So I was really anger the other day, Company. I was really angry about something; something in particular. And I mean really angry - super angry. I had my feathers all in an uproar and was set to get up on my soapbox and pontificate about some subject that had me all upset. But at the time, I didn't do anything about it. I thought to myself "Self, you can write about it in a day or two. You will still be angry in a day or two." And I would assume that I am still angry about that particular subject. I just wish that I could remember what it was.
Yeah, that's right. Brain fart. Senior moment. I guess that I don't care what you call it but I had one. I don't remember what I was angry about. I don't remember what had me all in an uproar for like two days. I seem to think that vaguely it had to do with cheerleaders and their uniforms, but I am not sure that it is. See, I read an article about some cheerleaders in Connecticut who stormed into a Bridgeport School Board meeting and demanded that they have less revealing uniforms. Now that's cool. Then the article went on to say that a study among college cheerleaders showed that the more revealing the uniform they have to wear the higher the incidences of eating disorders among the squad. I can't say that I am surprised. But anyway, that is for another time, and that is not the point. The point is that I read the article, so as I type that might be what I am thinking about, and there might not really be a connection. So even the little bit of memory that I have might not even be for real.

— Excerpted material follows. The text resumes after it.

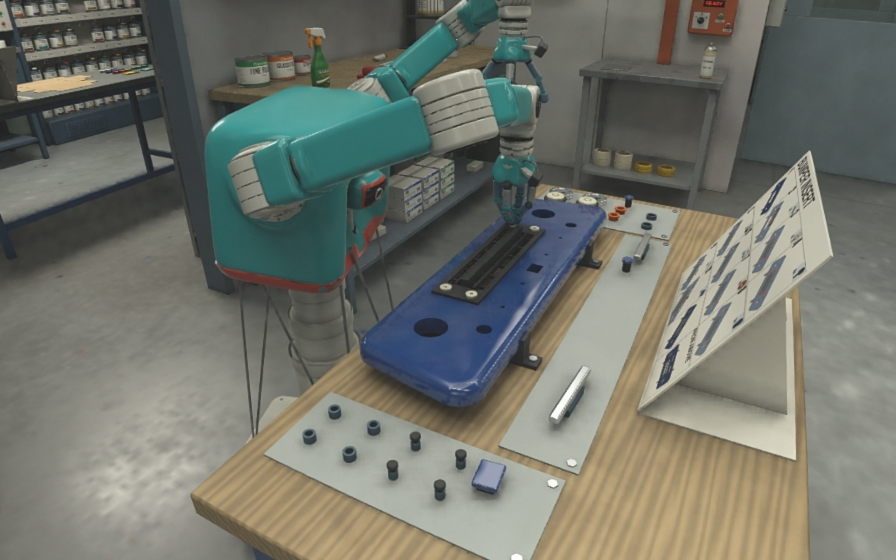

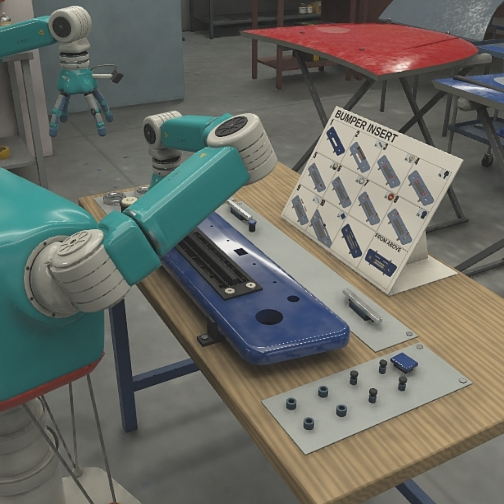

So what am I to do? I briefly considered pretending to be outraged about the cheerleading thing but I am not because I actually think what those girls did was cool, and I liked the response by the school board and district. So no outrage there, and it just isn't the same when it is faked, you know? I was sort of hoping that I would see whatever it was that triggered my outrage in the first place and it would, you know, trigger it some more. But nope, no such luck. So what's a boy to do?

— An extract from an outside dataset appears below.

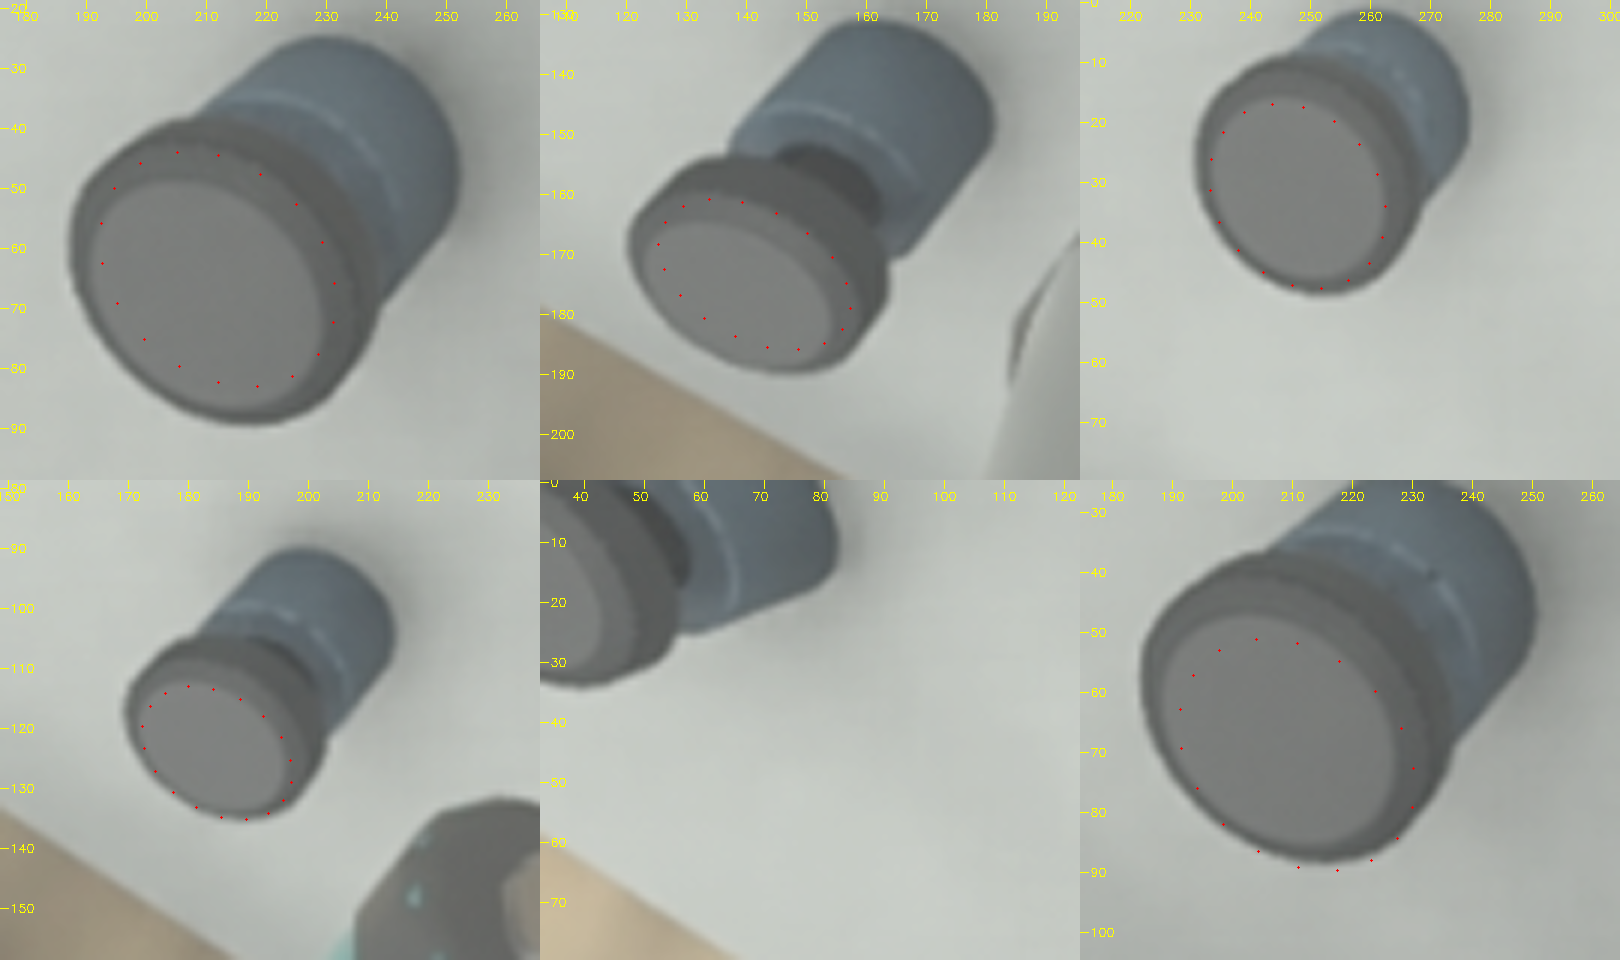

Hence the post about the lost post. Sort of like Garrison Keillor did when he wrote about his greatest story that he lost in a bus depot bathroom in Portland, Oregon. And I know that I have written on this same subject before - probably more than once - but I am not going to go back and surf through the pages and pages of posts to find it. You probably aren't interested anyway. So I am just giving it to you again, in a new and different wrapper. And I am also offering a big fat apology, for this pile of crap. And I am sorry for my lost outrage, now suppressed somewhere in some shallow well under my surface, probably never to resurface. And since I forget about it, even if it does return I won't know that I ever had it before. And then it will be totally new. To you and me. And won't that be neat?